Total number of patients waiting for at least one organ transplant.

10,576

Organs Discarded

Total number of usable organs that were discarded that otherwise could have been used to save a life.

5,224

Patients Died

Total number of patients who died on the waiting for an organ transplant.

The Challenge

Get in Shape

As a result, our client sought to modernize their oversight processes. More often than not, decisions in the health sector are quick yet demand precision across the nation, which led us to ask:

How might we help oversight teams monitor hundreds of partner organizations more efficiently?

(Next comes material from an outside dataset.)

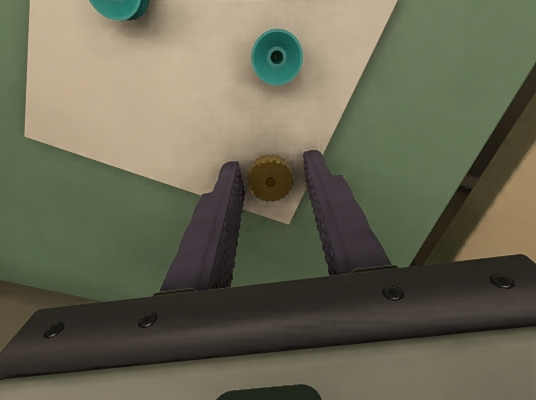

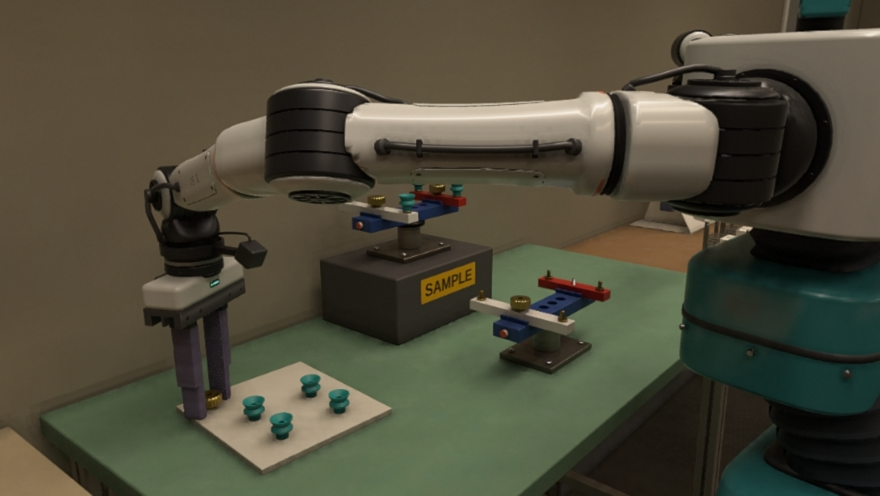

Goal #1: Alleviate Burdens
Employees responsible for monitoring hundreds of member organizations were exhausted. Relationships between them, transplant hospitals, and organ procurement centers were complicated and strained.
Goal #2: Expedite Decisions
Retrieving information took time that otherwise could be allocated to other mission-critical tasks. Data was stored in various locations, resulting in multiple touchpoints.
Goal #3: Improve Oversight
While the client's broader mission is to strengthen the organ donation and transplant system, our team's contribution focused on improving the day-to-day tools that oversight teams rely on to make informed decisions.
The Process

Lean, Not Mean, Iterating Machine

We approached this project leveraging a lean UX process, emphasizing on rapid iteration and validations while maintaining a close collaboration with stakeholders. This allowed us to adjust quickly and deliver solutions that aligned with both user needs and project goals.
This diagram illustrates our iterative design process. I led core aspects of the design and research process, from synthesizing user insights into deliverables to rapidly designing solutions and facilitating co-creation sessions.
The Solution

Answer Key

Our research uncovered the complex yet dependent relationships between oversight teams and partner organizations. Rather than looking to further divide these entities, we worked to dismantle their respective silos with the solution outlined below.

Modernized Approach

Given existing enterprise tooling and strict data security requirements, we embedded data visualizations within the client’s internal platform—balancing usability, compliance, and scalability.
Two mobile mockups.

Consolidated Data

We unified data from spreadsheets, legacy systems, and external sources into a single experience.
Two mobile mockups.

50+ Insight Cards

We surfaced 50+ actionable insights designed around high-frequency oversight decisions, with accessibility standards applied across all visualizations.
Two mobile mockups.
My Role

Fit For a King

I worked as the end-to-end UX Designer and Researcher on this year-long engagement. I was empowered by two different Design Directors and a UX Lead and worked alongside a Senior Data Visualization Lead, SharePoint Developer, Business Analyst, and Project Manager.
This timeline illustrates key milestones and how the design team evolved throughout the project. I played a central role in maintaining continuity across both contract periods, helping the project team deliver value that led to consistent engagement with the client.
My Contributions

Let’s Do the Numbers

I completed two consecutive contract periods on this project and consistently delivered value for our client.

250+

Wireframes

I produced and iterated on wireframes to rapidly validate concepts and support MVP development.

1

Award Submission

I collaborated with the team on a submission for an internal company award, which won the category of Client Co-Innovation within our market unit.

1

Design System

I documented UI elements to ensure visual consistency of platform and expedite the turnaround of hi-fi designs for client review and development hand-off.

16

Co-Creation Sessions

I led all 16 co-creation sessions with primary and secondary users to inform design iterations and validate decisions.

6

User Personas

I synthesized research findings from user interviews to generate 6 user personas and other strategic insights.

1

Application Map

I organized the information architecture of the platform into an application map.

Phase I

Discovering & Uncovering Information

This project started with a series of user interviews conducted in parallel with a review of process documentation across different client teams. Our research revealed that users across departments relied on the same data for their work but operated in silos. Information was scattered across spreadsheets, external websites, and homegrown tools, making data retrieval inconsistent and time-consuming. This led us to prioritize a unified information architecture.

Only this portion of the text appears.